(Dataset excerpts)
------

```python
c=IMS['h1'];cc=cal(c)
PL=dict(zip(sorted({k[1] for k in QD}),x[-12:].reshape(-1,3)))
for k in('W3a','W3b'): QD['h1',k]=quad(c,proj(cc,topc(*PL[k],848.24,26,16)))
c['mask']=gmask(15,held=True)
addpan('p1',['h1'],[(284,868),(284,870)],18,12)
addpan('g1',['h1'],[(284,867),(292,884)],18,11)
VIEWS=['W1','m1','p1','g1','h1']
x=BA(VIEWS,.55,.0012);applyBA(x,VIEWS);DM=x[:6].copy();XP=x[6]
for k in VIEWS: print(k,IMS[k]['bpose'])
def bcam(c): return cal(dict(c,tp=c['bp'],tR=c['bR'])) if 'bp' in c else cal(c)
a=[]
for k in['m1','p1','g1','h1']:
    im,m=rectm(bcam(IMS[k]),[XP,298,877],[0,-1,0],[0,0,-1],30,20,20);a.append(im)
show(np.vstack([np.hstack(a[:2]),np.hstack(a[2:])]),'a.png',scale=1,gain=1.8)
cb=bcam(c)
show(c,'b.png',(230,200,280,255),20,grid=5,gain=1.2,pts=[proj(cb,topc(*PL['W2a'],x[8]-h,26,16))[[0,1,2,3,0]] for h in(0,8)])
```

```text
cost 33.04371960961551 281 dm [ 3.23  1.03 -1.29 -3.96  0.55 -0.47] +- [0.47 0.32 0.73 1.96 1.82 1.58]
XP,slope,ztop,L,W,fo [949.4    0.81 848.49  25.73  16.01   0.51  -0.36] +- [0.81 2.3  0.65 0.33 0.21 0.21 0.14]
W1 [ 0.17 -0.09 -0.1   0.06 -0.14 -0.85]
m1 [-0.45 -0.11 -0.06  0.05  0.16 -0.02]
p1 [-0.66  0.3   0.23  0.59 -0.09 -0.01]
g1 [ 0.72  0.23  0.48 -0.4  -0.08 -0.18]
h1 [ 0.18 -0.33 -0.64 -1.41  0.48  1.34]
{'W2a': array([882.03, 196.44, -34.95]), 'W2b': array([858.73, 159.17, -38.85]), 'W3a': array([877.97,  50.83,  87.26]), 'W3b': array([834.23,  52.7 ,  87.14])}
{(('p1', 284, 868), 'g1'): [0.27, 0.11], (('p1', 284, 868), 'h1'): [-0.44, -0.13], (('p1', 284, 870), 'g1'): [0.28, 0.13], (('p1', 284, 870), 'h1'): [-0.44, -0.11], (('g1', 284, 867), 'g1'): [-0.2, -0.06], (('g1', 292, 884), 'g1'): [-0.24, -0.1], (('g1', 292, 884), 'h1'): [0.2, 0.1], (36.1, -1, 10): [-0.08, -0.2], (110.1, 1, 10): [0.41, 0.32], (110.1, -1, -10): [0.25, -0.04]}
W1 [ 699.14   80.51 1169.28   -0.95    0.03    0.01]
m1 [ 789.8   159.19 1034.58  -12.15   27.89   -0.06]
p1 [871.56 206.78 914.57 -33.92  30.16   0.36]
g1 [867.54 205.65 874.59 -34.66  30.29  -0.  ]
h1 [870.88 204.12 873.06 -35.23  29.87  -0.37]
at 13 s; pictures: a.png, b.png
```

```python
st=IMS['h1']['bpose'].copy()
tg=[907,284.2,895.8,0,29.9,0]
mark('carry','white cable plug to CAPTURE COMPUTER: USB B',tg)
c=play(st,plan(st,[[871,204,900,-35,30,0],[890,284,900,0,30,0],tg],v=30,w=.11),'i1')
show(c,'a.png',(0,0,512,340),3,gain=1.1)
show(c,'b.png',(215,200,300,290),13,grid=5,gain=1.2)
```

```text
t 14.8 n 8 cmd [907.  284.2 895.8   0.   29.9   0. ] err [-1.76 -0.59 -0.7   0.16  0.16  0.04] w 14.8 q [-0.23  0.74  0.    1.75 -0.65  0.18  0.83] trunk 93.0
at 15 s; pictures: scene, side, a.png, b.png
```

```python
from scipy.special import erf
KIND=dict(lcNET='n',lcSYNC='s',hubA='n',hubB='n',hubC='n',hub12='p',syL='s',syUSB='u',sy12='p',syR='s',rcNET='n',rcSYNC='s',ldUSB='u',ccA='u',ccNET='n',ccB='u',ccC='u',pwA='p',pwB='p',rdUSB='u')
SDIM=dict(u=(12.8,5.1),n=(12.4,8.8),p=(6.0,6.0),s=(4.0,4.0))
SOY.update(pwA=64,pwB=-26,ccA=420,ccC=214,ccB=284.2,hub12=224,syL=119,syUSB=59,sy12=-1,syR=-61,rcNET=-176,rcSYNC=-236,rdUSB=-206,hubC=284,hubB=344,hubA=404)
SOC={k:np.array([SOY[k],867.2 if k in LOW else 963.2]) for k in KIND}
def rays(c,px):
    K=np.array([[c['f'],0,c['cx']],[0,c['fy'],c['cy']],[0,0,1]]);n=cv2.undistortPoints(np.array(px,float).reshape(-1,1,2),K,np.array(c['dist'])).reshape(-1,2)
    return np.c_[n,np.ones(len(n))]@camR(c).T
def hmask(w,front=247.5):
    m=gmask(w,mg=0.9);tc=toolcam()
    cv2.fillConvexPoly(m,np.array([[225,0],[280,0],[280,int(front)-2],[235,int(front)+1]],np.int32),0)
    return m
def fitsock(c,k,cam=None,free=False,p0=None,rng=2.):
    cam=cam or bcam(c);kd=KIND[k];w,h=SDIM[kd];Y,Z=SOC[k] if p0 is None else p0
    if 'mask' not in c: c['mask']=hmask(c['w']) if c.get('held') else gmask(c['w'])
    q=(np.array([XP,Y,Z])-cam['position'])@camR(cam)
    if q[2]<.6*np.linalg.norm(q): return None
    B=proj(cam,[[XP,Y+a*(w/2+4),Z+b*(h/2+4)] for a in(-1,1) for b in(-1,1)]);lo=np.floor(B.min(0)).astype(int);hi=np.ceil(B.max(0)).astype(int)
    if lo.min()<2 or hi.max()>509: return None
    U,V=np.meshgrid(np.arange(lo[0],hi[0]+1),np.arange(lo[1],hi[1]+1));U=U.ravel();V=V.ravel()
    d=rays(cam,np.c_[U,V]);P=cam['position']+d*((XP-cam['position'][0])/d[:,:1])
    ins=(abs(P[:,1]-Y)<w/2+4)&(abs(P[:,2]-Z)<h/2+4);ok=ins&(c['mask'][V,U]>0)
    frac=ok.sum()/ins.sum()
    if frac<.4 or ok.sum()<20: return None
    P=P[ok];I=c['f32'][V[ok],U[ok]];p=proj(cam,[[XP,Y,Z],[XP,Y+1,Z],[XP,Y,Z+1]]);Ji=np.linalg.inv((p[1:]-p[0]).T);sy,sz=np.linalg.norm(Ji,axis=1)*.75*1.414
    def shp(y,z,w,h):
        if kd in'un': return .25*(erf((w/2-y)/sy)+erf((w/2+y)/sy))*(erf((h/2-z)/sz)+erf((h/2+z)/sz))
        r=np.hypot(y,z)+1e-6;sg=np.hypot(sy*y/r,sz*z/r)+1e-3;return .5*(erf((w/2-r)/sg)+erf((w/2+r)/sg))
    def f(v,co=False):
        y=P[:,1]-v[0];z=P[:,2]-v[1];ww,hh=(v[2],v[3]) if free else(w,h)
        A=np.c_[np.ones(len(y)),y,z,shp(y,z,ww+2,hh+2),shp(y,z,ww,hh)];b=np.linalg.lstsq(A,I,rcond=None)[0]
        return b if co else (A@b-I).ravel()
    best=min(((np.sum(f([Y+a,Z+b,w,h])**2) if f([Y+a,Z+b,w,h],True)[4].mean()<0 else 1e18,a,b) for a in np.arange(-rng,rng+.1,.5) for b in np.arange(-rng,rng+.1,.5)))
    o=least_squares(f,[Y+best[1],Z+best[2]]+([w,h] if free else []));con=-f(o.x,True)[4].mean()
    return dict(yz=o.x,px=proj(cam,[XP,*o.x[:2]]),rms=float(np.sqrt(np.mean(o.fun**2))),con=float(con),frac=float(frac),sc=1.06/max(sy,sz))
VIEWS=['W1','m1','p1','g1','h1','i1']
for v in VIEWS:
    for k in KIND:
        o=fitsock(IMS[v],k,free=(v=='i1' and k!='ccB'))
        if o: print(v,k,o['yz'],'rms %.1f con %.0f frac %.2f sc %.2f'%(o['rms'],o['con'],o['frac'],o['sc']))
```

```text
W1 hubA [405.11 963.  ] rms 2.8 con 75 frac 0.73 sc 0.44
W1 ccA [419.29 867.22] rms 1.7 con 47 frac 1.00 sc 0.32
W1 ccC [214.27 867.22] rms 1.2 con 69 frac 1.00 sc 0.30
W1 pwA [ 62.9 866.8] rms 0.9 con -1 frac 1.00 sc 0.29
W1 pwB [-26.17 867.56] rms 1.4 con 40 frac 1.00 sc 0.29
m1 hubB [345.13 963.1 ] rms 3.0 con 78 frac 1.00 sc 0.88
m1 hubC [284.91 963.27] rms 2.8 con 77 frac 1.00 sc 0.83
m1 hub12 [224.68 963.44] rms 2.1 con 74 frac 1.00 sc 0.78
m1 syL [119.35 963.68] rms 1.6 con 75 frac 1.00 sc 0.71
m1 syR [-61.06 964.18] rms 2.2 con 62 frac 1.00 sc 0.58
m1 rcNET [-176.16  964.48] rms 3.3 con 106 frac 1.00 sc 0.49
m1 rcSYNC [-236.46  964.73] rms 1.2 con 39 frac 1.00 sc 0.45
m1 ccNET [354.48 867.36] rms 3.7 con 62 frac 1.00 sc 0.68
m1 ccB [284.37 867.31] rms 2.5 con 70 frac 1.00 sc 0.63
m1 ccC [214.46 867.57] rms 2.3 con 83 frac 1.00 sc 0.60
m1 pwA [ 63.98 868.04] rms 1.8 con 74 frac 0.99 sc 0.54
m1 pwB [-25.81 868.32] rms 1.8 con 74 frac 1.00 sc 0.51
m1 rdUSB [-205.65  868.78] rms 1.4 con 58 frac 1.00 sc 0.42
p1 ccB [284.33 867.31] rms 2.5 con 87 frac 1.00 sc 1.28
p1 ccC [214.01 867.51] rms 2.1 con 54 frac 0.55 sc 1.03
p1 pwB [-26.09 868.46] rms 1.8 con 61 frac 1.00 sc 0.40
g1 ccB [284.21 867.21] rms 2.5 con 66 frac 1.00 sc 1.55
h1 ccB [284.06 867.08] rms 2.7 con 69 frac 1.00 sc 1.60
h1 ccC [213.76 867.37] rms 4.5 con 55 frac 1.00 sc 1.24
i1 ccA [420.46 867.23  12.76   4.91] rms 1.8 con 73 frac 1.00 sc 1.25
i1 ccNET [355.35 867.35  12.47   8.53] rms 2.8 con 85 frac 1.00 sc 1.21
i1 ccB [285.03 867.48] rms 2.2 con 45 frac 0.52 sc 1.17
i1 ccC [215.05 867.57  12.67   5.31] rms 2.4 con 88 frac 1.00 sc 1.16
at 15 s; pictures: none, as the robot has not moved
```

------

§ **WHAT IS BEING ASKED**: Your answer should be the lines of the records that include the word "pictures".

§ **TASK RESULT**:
at 13 s; pictures: a.png, b.png
at 15 s; pictures: scene, side, a.png, b.png
at 15 s; pictures: none, as the robot has not moved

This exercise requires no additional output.